This matter is before the Court on Defendant Gregory Toran's Motion for Stay of Sentence (d/e 241). Defendant asserts that, when balancing Defendant's health and the potential consequences of his incarceration at the facility designated by the Bureau of Prisons (BOP) with the factors of 18 U.S.C. § 3143(b)(1), the Court should stay the execution of Defendant's sentence pending his appeal. The Government objects, stating Defendant has not supported his claim with medical or other evidence and has not demonstrated that the appeal raises substantial questions of law or fact.

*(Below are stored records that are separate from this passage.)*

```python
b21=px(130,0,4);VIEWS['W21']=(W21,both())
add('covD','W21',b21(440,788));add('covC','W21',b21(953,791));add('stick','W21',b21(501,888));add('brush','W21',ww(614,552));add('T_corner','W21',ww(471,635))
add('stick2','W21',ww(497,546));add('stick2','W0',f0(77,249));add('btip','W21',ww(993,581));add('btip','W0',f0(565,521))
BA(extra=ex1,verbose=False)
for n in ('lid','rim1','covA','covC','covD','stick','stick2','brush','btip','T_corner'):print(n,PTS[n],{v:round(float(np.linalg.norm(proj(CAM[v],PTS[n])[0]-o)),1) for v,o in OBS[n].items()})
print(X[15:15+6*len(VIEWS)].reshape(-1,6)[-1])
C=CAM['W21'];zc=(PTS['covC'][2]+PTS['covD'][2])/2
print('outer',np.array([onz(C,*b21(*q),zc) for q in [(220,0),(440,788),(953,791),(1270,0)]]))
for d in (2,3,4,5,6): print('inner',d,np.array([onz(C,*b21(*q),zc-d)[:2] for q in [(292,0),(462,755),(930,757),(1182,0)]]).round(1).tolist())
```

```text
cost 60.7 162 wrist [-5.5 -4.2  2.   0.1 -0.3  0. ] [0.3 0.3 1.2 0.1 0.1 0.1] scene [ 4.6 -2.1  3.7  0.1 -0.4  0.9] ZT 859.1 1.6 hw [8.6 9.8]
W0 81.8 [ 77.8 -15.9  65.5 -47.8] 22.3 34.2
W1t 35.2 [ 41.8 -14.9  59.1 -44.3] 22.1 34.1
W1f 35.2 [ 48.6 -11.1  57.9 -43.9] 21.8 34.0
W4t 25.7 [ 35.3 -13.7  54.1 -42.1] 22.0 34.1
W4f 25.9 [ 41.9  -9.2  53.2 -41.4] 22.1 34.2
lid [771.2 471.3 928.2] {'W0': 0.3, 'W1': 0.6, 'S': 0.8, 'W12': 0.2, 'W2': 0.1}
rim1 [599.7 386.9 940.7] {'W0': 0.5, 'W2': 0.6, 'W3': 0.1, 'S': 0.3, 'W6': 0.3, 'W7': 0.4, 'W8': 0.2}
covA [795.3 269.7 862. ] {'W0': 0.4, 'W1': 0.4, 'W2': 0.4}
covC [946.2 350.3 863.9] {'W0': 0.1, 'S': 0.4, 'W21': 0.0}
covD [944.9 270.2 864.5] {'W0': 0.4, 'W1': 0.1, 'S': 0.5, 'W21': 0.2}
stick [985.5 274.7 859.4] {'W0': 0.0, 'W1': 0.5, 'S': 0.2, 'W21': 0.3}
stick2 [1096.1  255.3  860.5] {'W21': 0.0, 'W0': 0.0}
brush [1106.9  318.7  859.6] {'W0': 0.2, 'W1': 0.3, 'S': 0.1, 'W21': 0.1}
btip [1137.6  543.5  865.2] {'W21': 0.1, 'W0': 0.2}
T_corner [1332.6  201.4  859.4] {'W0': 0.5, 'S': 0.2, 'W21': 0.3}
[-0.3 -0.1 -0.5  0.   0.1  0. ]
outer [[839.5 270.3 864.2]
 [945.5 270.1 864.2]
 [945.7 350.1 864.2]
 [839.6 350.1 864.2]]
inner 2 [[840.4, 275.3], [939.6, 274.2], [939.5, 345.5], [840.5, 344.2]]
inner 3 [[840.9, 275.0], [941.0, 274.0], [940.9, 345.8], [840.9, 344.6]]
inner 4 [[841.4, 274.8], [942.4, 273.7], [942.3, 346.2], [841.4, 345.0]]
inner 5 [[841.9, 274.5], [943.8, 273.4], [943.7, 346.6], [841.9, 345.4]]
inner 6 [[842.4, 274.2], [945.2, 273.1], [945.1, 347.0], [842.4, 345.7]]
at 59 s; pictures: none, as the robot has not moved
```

On February 27, 2017, the Court held a hearing on Defendant's Motion. For the reasons that follow, the Motion is DENIED.

I. BACKGROUND

In July 2016, following a bench trial, this Court found Defendant guilty of conspiracy to defraud the United States in violation of 18 U.S.C. § 371 (Count 1) and seven counts of mail fraud in violation of 18 U.S.C. § 1341. In January 2017, the Court sentenced Defendant to 60 months' imprisonment on each of Counts 1 through 8, to run concurrently; three years of supervised release on each of Counts 1 through 8, to run concurrently; an $800 special assessment; forfeiture of property; and restitution of $4.7 million.

In addition, the Court recommended to BOP that Defendant serve his sentence in the BOP medical facility located in Lexington, Kentucky; Springfield, Missouri; or Rochester, Minnesota. The Court allowed Defendant to self-report as directed by BOP. On January 26, 2017, Defendant filed a notice of appeal.

On February 13, 2017, Defendant filed his Motion for Stay of Sentence pursuant to 18 U.S.C. § 3143 and Federal Rule of Civil Procedure 38. Defendant indicates that, on or about February 2, 2017, the BOP directed Defendant to report to the minimum security federal satellite camp in Thomson, Illinois at 2:00 p.m. on February 28, 2017. The Court directed the Government to file an expedited response to the Motion and set the matter for a hearing on February 27, 2017.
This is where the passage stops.